Der #JungeuropaVerlag hat jüngst einen Roman veröffentlicht, der aktuell im neofaschistischen Milieu stark beworben wird. Das Buchcover zeigt den Palazzo della Civiltà Italiana in #Rom, das berühmteste Gebäude des italienischen #Faschismus. Es genießt in der Szene Kultstatus. /1 https://t.co/2JYrWXmkBy pic.twitter.com/WZuWtZngow
— Robert Wagner (@robertwagner198) July 4, 2021
Wenn es jedoch privater wird, kann bei Hoewer das „neu” vor „rechts” schon gestrichen werden. Wie geleakte Chats belegen, kommt er ganz alt daher, denn dort hatte Hoewer ein Schild mit Hakenkreuz und dem Text „Unser Gruß ist ‚Heil Hitler’!” verschickt.
Im März 2017 sind Michael Schuster und Fraktionskollege John Hoewer (damals Referent im Innenausschuss) bei der Polizei in Sachsen-Anhalt zum „Schießen mit anschließendem Imbiss” eingeladen. Warum: unklar. Im Privatchat schicken sie sich Bilder wie dieses: pic.twitter.com/AOEaOT5Utz
— LSA-rechtsaussen (@LSArechtsaussen) June 8, 2020
Hoewer ist ob seines offenen Extremismus auch nicht um klare Sprache verlegen, wie er sie etwa – um ein Beispiel mit Österreich-Bezug zu bemühen – im FPÖ-Magazin „Atterseereport“ (2018) vom Stapel lässt, wo er die identitäre Verschwörungs-Chiffre vom „Großen Austausch“ mit rassistischen Statistikspielen verbindet und sich im NS-Jargon vor der „Zersetzung tradierter Grundsätze organischer Gemeinschaften“ fürchtet.
Völkischer Kitsch mit Blutspritzern
Die Einladung zu „Vienna Calling“ lässt wissen, dass auch Arbeiten des Grafikers Wolf PMS zum Verkauf geboten werden. Damit sind wir beim dritten Verlag: „Hydra“ (wieder Dresden). Dieses 2020 gegründete Projekt setzt auf rechtsextreme Comic-Kunst. Und dahinter steht schon wieder Philip Steins bereits erwähntes Netzwerk „Ein Prozent“. Der „Hydra“-Künstler Wolf PMS, auf der Verlagswebsite als „eines der wichtigsten Nachwuchstalente der nonkonformen Kunstszene“ gepriesen, setzt auf plakativste völkische Ästhetik – Blut-und-Boden-Kitsch könnte man sagen. Zur Entschlüsselung der jeweiligen Botschaft ist kontemplative Versenkung kaum nötig, denn zu einschlägig sind die Bilder mit ihrem NS-Stil, der u.a. abgewandelte Runen, Frakturschrift, Blutspritzer und Sprüche wie „Ewige Heimat“ beinhaltet.
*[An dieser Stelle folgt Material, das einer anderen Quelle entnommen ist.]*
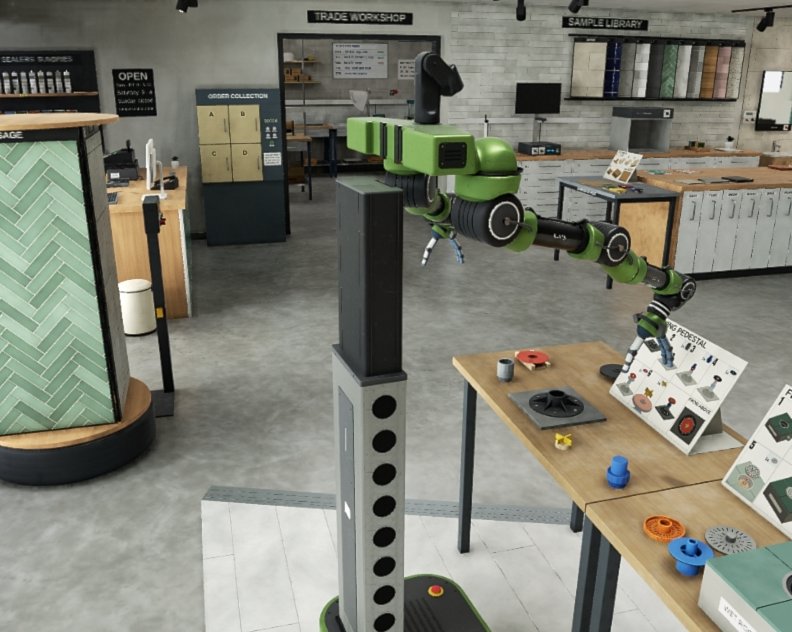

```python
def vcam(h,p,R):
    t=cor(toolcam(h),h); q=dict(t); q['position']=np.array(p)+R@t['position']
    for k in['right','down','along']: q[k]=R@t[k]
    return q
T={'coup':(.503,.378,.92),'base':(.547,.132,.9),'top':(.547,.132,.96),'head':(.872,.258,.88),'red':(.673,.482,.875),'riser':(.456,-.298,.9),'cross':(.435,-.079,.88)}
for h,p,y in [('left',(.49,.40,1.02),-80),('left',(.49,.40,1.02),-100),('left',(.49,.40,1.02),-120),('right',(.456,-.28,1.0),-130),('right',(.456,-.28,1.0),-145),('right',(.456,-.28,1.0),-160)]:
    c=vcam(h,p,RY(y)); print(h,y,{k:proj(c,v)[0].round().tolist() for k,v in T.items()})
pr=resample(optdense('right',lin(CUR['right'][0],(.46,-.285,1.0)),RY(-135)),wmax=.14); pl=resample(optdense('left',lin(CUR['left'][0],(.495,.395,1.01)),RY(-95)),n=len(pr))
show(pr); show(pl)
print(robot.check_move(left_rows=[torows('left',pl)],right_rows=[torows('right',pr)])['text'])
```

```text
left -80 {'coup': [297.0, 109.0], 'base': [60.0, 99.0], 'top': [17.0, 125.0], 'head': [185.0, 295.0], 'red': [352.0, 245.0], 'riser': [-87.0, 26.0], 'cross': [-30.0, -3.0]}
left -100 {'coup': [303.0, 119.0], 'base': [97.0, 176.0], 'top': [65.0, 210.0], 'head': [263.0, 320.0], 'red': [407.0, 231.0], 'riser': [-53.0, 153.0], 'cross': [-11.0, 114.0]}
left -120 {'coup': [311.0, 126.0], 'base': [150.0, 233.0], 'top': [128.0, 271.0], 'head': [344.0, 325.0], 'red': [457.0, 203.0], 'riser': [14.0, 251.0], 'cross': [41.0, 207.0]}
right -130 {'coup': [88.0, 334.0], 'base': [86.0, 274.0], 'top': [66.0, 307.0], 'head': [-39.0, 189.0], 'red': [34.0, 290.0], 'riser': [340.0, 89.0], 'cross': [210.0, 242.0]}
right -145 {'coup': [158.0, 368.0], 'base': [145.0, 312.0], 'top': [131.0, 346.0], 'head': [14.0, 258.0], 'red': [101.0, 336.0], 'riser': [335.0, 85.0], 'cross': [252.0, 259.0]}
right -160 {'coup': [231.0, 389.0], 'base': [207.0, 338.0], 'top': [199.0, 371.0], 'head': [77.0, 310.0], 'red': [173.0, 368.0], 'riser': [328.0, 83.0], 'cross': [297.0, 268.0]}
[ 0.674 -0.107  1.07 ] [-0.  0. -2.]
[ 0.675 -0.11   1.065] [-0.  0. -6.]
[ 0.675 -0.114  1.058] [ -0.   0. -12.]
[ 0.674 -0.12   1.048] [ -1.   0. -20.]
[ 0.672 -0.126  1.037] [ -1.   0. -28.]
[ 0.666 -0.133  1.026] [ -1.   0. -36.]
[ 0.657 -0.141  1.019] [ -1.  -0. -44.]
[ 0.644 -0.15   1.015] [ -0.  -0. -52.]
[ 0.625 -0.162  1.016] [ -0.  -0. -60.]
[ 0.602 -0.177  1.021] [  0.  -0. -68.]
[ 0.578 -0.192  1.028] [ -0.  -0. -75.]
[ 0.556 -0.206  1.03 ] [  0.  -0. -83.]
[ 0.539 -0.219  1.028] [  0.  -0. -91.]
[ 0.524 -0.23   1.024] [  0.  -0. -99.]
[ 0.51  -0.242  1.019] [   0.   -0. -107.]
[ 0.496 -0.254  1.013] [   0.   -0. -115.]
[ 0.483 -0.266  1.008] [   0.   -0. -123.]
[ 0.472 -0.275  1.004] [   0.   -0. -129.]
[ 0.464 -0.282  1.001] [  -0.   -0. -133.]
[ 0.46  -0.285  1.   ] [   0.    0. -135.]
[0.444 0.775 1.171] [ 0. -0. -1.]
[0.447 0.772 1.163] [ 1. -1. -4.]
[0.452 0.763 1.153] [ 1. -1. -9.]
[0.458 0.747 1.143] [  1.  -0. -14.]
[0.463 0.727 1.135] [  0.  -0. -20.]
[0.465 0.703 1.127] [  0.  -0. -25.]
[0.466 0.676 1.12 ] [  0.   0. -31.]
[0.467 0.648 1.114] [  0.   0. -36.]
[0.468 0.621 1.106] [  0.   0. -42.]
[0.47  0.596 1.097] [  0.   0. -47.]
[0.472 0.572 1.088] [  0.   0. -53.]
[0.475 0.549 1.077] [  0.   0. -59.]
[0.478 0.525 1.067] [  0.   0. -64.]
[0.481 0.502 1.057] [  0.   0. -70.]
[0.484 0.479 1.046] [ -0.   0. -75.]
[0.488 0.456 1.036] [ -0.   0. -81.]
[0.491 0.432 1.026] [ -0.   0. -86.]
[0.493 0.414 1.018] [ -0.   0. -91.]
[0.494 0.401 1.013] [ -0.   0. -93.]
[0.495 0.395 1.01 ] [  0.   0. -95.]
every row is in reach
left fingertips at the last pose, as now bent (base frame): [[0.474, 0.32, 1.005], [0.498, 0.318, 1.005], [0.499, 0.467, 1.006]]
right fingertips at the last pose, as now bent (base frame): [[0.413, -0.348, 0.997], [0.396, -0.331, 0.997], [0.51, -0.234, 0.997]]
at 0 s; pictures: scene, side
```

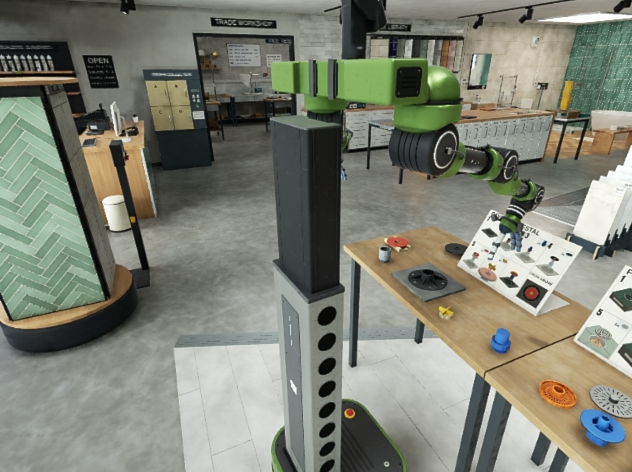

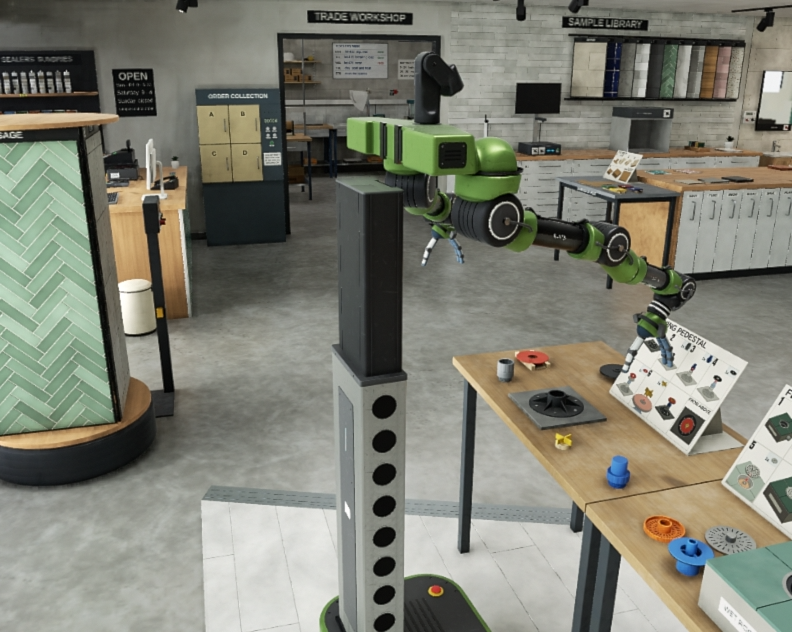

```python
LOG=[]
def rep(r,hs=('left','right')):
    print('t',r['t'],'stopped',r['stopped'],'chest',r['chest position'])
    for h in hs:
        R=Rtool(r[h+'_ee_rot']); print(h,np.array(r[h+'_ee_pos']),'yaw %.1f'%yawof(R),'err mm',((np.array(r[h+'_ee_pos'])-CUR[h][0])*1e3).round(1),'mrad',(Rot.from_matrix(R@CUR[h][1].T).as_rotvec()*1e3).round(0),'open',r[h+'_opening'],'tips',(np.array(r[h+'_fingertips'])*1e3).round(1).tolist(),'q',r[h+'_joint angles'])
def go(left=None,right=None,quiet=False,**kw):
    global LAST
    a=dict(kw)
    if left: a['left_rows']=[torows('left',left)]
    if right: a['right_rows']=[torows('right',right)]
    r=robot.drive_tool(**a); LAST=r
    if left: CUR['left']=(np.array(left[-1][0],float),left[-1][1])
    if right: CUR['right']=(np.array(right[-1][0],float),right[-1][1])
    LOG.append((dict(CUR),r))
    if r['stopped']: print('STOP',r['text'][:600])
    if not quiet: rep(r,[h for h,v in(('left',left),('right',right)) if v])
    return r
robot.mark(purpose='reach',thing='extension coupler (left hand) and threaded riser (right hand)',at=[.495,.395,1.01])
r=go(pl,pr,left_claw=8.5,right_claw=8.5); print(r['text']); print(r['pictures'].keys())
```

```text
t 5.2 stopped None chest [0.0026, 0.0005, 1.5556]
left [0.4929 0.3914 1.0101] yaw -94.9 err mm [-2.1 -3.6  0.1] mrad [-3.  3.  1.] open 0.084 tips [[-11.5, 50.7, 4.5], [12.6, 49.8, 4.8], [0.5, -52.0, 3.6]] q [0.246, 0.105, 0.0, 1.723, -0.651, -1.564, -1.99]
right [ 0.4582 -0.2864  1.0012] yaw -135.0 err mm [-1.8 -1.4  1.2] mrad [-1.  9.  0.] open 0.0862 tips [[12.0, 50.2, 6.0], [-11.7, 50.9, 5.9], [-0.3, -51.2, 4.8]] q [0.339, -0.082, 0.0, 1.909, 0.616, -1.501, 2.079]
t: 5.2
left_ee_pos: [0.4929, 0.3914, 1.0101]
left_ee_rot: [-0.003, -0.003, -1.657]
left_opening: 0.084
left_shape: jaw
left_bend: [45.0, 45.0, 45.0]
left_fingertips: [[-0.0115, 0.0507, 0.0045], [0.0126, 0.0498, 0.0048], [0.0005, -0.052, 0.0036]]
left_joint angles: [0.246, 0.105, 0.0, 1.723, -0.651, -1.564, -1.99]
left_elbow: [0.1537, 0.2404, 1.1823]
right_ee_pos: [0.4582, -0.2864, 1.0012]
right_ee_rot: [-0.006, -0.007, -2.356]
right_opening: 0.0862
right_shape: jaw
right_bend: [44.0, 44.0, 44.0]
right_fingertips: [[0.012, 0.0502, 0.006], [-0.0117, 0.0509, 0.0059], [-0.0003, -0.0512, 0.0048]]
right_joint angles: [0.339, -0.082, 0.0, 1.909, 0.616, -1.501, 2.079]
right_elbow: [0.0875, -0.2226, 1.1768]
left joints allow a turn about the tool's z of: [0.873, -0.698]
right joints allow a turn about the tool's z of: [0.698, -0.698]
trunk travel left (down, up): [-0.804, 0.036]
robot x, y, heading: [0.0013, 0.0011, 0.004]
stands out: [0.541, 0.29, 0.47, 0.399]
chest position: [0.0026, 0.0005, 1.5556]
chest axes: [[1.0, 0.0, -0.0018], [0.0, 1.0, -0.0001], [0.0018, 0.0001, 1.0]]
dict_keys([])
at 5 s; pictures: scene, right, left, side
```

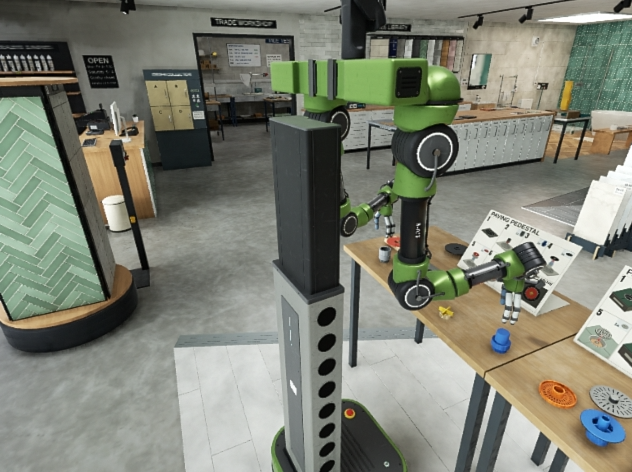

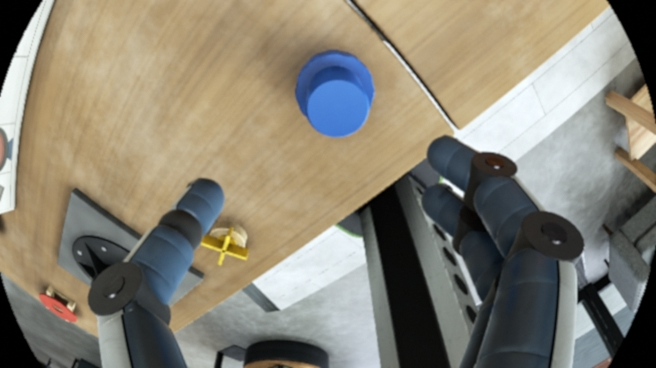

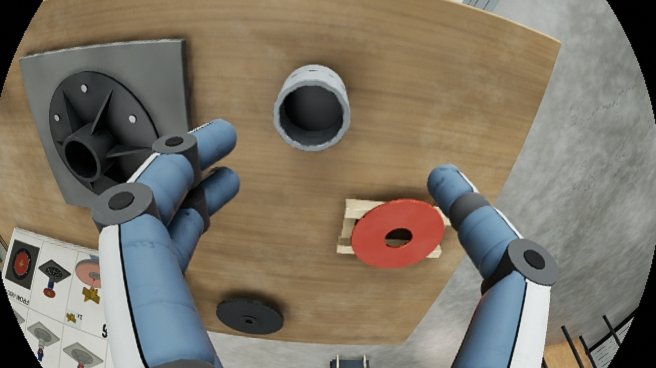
In dem Podcast-Gespräch mit Philip Stein erzählt der Aktivist, dass „PMS“ in seinem Künstlernamen für „Politisch motivierte Schriftkunst“ stehe. So plump kann die von „Neurechts“ anvisierte „Metapolitik“ sein, für die die drei Verlage mit drei unterschiedlichen inhaltlichen Schlagseiten stehen: Ökologie, Europa, Kunst.
Übrigens lässt uns Jonas Schick im Einladungstext wissen, dass es eine „feierliche Ankündigung zu begießen geben“ werde. Wir harren der Dinge, die da noch kommen werden. Vermutlich handelt es sich dabei nicht um eine Aufarbeitung der Neonazi-Vergangenheit von etlichen der mutmaßlich anwesenden Akteuren. Da könnte eher das neue rabiat-rechtsextreme Hetzformat, das Martin Sellner und Irfan Peci Ende April starten wollen, gemeint sein.
Welche Gesellschaft morgen in Wien zusammenkommen wird, lässt sich aus den Teilnehmern des „Jungeuropa Forum” 2018 in Dresden erahnen: Dort gab’s neben lokalen Akteuren auch einschlägigen Besuch aus Italien und der Ukraine.
Fußnoten
1 Alle hier genannten rechtsextremen Websites wurden zuletzt am 21.4.23 eingesehen. Da wir prinzipiell nicht zu rechtsextremen Seiten verlinken, sind hier die Hyperlinks nicht angeführt.
2 Im Oikos-Verlag erschien das Buch „Nach dem Wachstum“ von Alain de Benoist, dem französischen Vordenker der „Nouvelle Droite“.